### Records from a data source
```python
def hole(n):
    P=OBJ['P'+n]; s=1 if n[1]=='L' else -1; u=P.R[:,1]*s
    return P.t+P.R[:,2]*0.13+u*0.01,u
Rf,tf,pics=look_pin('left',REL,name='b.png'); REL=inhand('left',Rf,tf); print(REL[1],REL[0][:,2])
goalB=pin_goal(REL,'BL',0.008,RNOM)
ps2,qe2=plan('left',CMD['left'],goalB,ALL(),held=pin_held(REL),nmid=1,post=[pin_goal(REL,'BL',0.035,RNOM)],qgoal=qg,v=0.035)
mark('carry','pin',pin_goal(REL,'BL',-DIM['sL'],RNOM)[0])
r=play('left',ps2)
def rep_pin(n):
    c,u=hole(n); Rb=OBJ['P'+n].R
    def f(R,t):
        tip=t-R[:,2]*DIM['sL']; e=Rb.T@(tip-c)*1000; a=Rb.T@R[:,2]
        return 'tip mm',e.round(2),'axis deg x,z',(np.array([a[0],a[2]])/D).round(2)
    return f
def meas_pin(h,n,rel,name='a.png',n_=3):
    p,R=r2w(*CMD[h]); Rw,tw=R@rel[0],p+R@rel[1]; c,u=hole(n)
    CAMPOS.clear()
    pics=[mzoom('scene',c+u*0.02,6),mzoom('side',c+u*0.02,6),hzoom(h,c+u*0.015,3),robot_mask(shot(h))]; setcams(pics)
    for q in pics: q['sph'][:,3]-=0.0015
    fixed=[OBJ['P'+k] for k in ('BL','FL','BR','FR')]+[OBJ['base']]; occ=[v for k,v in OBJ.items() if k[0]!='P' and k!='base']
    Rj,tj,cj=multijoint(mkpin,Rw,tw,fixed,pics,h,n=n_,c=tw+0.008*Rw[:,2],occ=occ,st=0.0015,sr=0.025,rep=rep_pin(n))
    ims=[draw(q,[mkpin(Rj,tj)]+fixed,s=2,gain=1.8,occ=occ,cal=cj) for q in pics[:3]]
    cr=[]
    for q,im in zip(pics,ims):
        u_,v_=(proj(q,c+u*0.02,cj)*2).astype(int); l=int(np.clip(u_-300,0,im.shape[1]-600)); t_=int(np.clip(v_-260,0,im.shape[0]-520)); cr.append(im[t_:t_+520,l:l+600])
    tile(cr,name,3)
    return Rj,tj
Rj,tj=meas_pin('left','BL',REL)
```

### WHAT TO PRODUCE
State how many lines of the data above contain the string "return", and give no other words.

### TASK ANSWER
4